Sergio Pininfarina ha inoltre ricoperto numerose cariche nel corso della sua carriera. Tra le principali si segnalano: professore di “Progettazione di Carrozzeria” al Politecnico di Torino dal 1974 al 1977; presidente dell’Unione Industriale di Torino (1978-1984); deputato al Parlamento Europeo (1979-1988); presidente della Federazione delle Associazioni Industriali del Piemonte (1983-1988); presidente dell’Oica, Organisation Internationale des Constructeurs d’Automobiles (1987-1989); presidente di Confindustria (1988-1992); amministratore dell’Aume,  Association pour l’Union Monétaire de l’Europe (1989-1997); vice presidente dell’Unice, Union of Industrial and Employers’ Confederations of Europe (1990-1994); presidente del Comitato Leonardo – Italian Quality Committee (1993-1996); co-presidente del Comitato promotore della direttrice ferroviaria europea transpadana ad alta capacità merci e passeggeri (1991-2001); presidente Banca Crt (2001-2002); capo della Delegazione italiana in seno alla Commissione intergovernativa italo-francese per il nuovo collegamento ferroviario ad alta velocità fra Lione e Torino (2001-2005); presidente Fidia Spa (1996-2006); co-presidente Italy-Japan Business Group (2004-2007); presidente Editrice La Stampa Spa (2004-2008); consigliere d’amministrazione della Ferrari Spa dal 1969 al 2011.

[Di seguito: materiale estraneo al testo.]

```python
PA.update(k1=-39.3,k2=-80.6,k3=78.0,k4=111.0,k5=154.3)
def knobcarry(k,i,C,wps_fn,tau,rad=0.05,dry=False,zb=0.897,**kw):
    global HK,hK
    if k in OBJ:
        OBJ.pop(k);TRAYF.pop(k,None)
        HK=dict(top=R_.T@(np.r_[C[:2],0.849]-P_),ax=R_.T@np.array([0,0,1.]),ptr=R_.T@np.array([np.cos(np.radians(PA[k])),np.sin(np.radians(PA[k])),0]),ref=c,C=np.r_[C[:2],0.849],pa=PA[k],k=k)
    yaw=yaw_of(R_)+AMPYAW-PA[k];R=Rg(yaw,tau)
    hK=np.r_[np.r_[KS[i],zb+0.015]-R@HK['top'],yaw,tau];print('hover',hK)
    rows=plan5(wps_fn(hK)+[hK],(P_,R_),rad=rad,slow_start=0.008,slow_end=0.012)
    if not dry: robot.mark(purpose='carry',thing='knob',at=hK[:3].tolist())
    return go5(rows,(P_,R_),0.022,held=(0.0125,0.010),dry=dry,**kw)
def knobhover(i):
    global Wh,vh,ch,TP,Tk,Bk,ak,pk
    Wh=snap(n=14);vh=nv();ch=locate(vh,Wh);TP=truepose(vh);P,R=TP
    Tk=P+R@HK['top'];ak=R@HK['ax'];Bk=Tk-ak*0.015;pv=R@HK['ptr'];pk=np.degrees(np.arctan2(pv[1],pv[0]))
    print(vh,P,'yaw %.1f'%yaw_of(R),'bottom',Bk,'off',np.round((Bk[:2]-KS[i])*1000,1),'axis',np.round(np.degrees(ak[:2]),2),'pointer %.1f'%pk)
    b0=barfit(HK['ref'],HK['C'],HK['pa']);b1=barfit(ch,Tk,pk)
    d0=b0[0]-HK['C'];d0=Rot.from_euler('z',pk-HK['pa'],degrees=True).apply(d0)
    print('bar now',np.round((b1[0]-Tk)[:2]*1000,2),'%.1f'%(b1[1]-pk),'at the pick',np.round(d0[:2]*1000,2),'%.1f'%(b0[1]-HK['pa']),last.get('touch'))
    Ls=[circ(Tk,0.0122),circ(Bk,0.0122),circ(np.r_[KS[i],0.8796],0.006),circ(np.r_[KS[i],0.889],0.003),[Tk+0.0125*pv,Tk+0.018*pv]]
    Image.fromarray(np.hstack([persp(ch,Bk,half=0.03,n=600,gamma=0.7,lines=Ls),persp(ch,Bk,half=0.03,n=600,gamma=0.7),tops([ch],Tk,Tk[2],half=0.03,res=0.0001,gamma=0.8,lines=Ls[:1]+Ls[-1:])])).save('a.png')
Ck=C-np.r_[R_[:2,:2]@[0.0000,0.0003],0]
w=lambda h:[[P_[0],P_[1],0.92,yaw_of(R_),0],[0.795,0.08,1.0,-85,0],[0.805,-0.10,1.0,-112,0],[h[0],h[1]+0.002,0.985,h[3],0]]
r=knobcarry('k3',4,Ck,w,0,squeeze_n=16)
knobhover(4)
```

Sergio Pininfarina ha ricevuto inoltre numerose onorificenze nel corso della sua carriera. Si segnalano le seguenti: Cavaliere del Lavoro dal Presidente della Repubblica Italiana (1976), Légion d’Honneur (Chevalier nel 1979 e Officier nel  1997), Honorary Royal Designer for Industry (1983), Membro Straniero dell’Accademia Reale Svedese delle Scienze di Ingegneria (1988), Designer Lifetime Achievement Award (1991), Super Trophée de l’“Automobile Magazine” (1992), Premio Guglielmo Tagliacarne (1994), Premio “Italy in the World” (1994), Compasso d’Oro alla Carriera (1995), Premio “France-Italie” (1997), Lion d’Oro (1998), Trophée du Design (1998), Premio Leonardo (1999), Head of the Century in the International Automotive Hall of Fame (2001), Premio “Torino libera” (2001), Business and Culture Award (2003), Palme d’Or del Festival Automobile International (2005), Automotive Hall of Fame di Dearborn, Michigan (2007); European Automotive Hall of Fame di Ginevra (2008).
Gli sono state conferite 4 lauree honoris causa: nel 1993 quella in Economia e Commercio dall’Università Luiss di Roma; nel 2002 quella del Royal College of Art di Londra e quella in Disegno Industriale dal Politecnico di Milano; nel 2004 quella in  Belle Arti dal College for Creative Studies (Ccs) di Detroit.